Is it that you realize your views are unethical and inhumane as they're predicated on the creation and maintenance of human suffering for the benefit of others? Or just that you can't think of a counterargument and are unwilling to admit that you're maybe wrong about a thing?
There is no "natural balance". You're also ignoring (or perhaps, deliberately avoiding) that said "balance" is fundamentally
unbalanced by the existence of duress on only one side of the equation, that of the workers.

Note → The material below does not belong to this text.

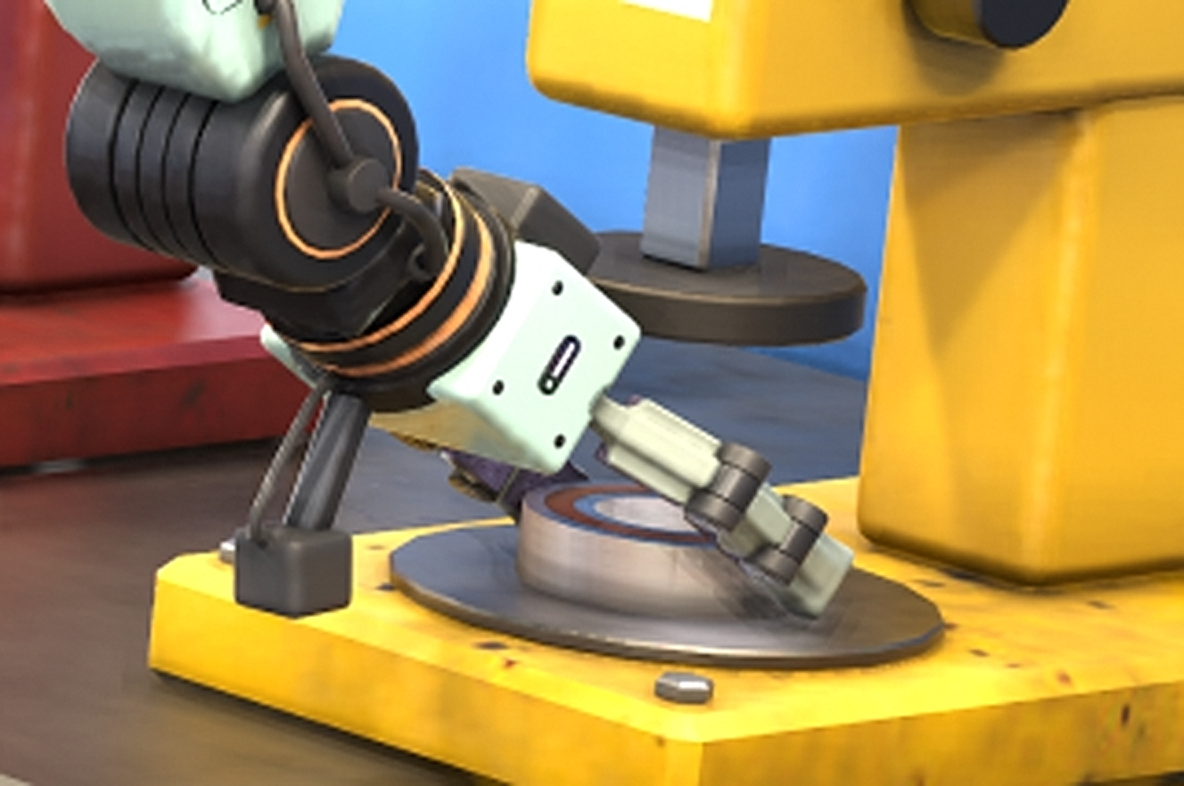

If we told people to sign a contract or their children will go without food and they'll end up homeless in the street, that would be considered an unlawful threat and that kind of duress would render such a contract null and void, legally speaking. But that duress is present in
every labor negotiation, and gets to skate by as it's only
indirectly present; the potential employer is not
personally responsible for the state of duress, they're simply
exploiting it for their own gain, at the expense of workers.

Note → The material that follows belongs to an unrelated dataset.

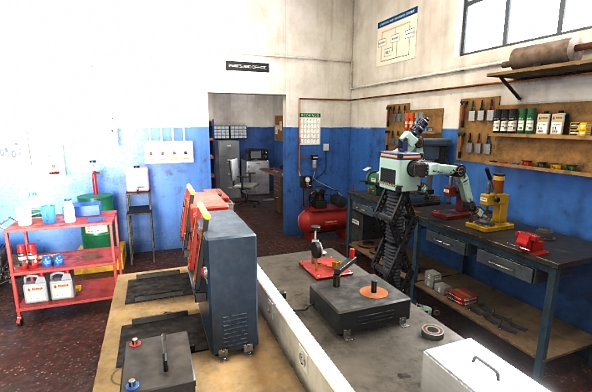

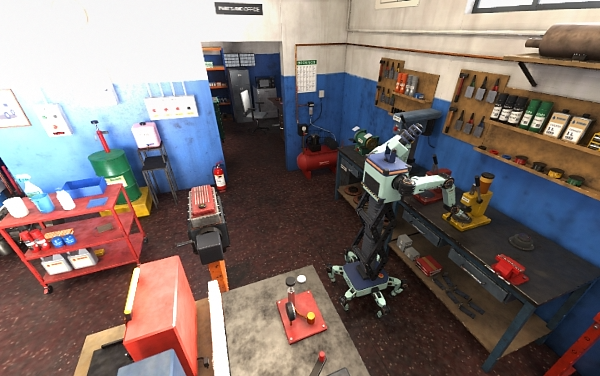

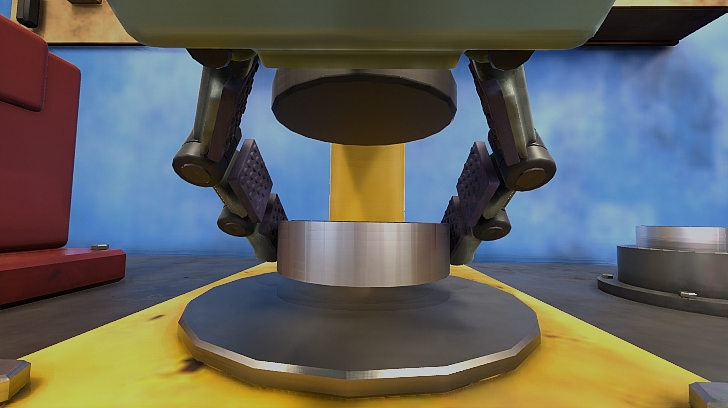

None of this is "sustainable". It only ever lasts until the workers get fed up with being bled for the rich, and then the workers do things like invent the guillotine because they're slaughtering the rich in such numbers they need a more time-effective and reliable means to use for the process. The boom-and-bust cycle of capitalist economies is similarly not "sustainable"; it's constantly veering away from boom cycles into recessions, and only barely pulling itself out, and generally only doing so through exactly the kind of interference that you're bemoaning.
We
tried a capitalist system with no fingers on the scale. The 19th and through the early 20th Century Industrial Revolution. The outcome was egregious income inequality, people working 16-18 hour days 6-7 days a week just to make so little money that their children would have to work by age 6-8 if they wanted to eat. It was an economy that flipped from boom to bust so badly it
ruined economies; the Great Depression was the final straw that forced governments to respond, but the Great Depression has that adjective "Great" for a reason; it was
not by any means the
first Depression, just the latest in a long string.
Feel free to browse the list if you doubt me;
https://en.wikipedia.org/wiki/List_o..._United_States
The idea that a free and unchecked capitalist economy would be
sustainable is an absolutely ridiculous idea that has been conclusively and repeatedly debunked by reality.